Monday, February 26, 2024

Book review: The Wall

 Thank you to Robert Koehler for this book review. 

The Wall by Marlen Haushofer

In this gripping novel, a nameless woman is visiting friends at a hunting lodge in the Austrian Alps.  Her companions had gone to a nearby village for drinks the night before.  She wakes the next morning to discover they have not returned.  Going to investigate, accompanied by the lodge owner’s dog, she encounters an invisible, impermeable barrier which has cut her off from the rest of the world.  Worse still, it soon becomes evident that no one else is left alive on the other side of this wall.  Published in 1963, The Wall, written by the Austrian author Marlen Haushofer, is usually labeled a work of dystopian fiction.  While it does include the trappings of the genre, its true focus is on a woman coming to terms with the reality of her isolation and the struggles she undergoes daily to survive.

She is not completely alone.  Besides the dog, there is a cow, and she is soon joined by a cat as well.  These animals become an integral part of her life and of the story itself.  The book describes, without chapter breaks – in what she calls a report – the first two years of her life following the appearance of the wall.  She is the mother of two daughters, and while she is haunted by such ghosts from her past, the story is the description of a person shedding her old self, and the emergence of a truer essence.  Written in diary form, it is a meditation on the meaning of life and of humans’ relative insignificance in the natural world.

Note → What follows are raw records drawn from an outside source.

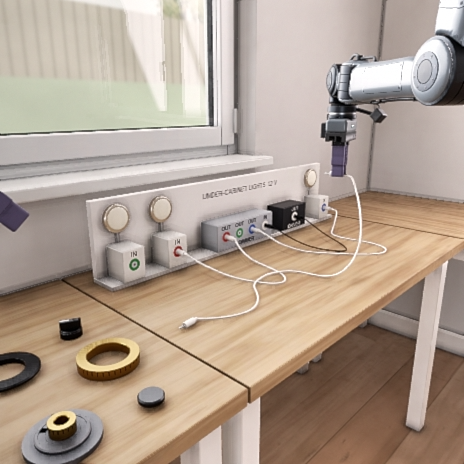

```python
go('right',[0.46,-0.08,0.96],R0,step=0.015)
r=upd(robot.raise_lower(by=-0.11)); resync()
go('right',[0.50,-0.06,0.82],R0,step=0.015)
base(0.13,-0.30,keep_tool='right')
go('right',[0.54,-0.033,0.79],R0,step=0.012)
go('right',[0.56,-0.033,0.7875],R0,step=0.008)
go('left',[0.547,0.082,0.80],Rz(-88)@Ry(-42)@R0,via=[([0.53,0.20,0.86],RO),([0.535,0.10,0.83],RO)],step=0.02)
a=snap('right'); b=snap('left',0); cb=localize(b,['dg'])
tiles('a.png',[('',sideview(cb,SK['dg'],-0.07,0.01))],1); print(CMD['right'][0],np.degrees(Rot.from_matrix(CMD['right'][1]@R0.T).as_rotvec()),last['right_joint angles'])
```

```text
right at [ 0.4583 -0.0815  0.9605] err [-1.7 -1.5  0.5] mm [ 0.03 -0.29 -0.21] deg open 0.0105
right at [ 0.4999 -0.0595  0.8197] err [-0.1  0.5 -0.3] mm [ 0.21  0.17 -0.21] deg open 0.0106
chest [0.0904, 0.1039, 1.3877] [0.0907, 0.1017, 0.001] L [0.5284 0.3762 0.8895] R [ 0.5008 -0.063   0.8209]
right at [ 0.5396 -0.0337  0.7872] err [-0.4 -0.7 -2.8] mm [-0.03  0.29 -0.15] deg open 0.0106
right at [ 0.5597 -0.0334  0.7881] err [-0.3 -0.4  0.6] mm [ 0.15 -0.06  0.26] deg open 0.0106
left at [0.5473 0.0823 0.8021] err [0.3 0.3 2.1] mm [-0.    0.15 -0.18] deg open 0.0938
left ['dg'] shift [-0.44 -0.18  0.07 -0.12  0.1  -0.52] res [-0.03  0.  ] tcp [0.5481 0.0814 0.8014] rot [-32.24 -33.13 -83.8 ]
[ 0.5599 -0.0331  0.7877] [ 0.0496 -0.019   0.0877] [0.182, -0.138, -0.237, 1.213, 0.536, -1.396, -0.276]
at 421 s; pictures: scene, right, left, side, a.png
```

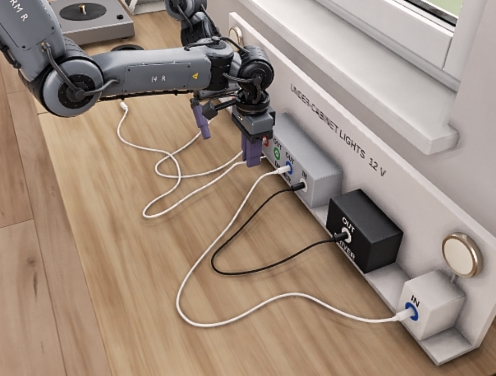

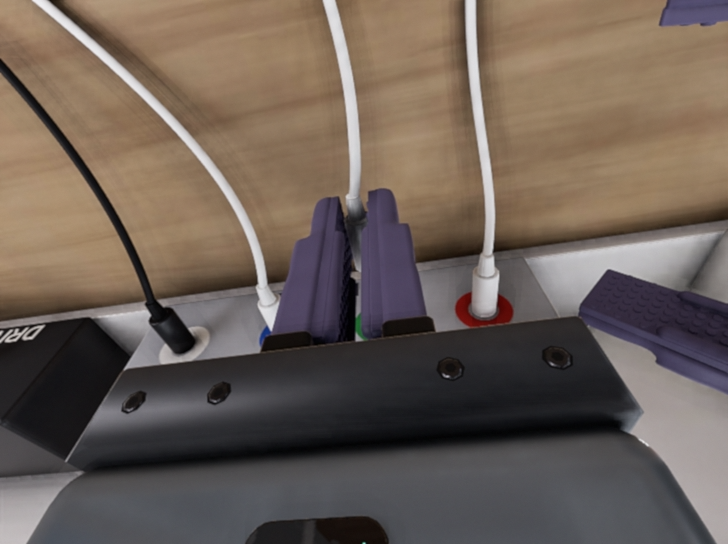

Published at a time when fears of nuclear war were high, Haushofer’s novel imagines a scenario in which human civilization disappears in the blink of an eye.  It has strong feminist overtones, showing how a woman could survive without the help of men in her life.  It also draws on the story of Robinson Crusoe and on Thoreau’s Walden.  Just as importantly, the characters of the animals in her life are vividly provided in their starring roles.  This book captivated me from the beginning and kept me spellbound to its very end.